Adiantaríamos uns anos no relógio da máquina e enfim veríamos o filho abandonar a casa dos pais aos trinta anos – algo que só seria visto novamente no final do século XX – e ainda por cima solteiro, sem nunca ter namorado. A partir daí, o veríamos arrebanhar sua “armata Brancaleone” em suas andanças pelas feias paisagens da Palestina.

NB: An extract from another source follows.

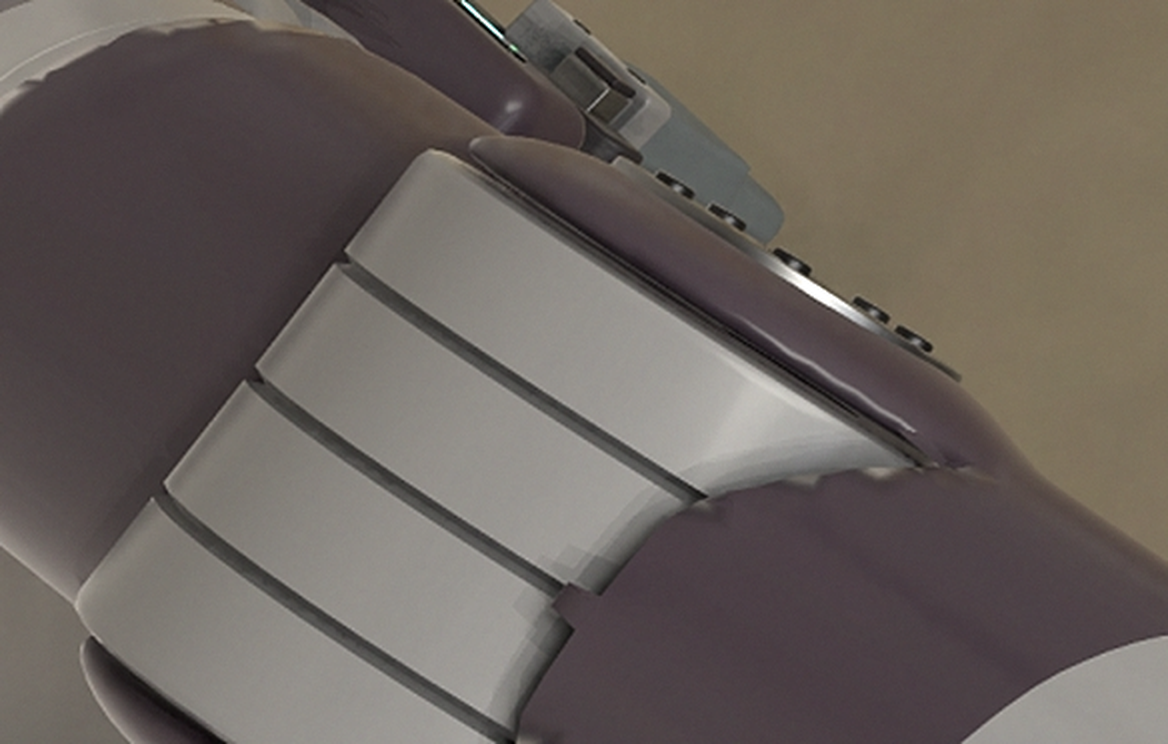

Riríamos de seus truques baratos e dos falsos paralíticos contratados para serem curados perante um povo ávido por milagres e por um messias que cumprisse as belas profecias de seus ancestrais.
Veríamos o galileu praguejar ao ser pregado na cruz, os discípulos subornando os guardas para recolherem do sepulcro seu corpo e então espalharem a “boa-nova” de sua “ressurreição”. Ou então simplesmente nunca encontraríamos Jesus algum. Talvez um jumento sob um montículo de terra.
Mas alguns feitos seriam confirmados, para espanto dos viajantes no tempo. A comprovação do miraculoso strike triplo de INRI Cristo em um boliche de Curitiba revigoraria a fé de milhões de neo-cristãos do século XXX, quando a tal máquina será inventada...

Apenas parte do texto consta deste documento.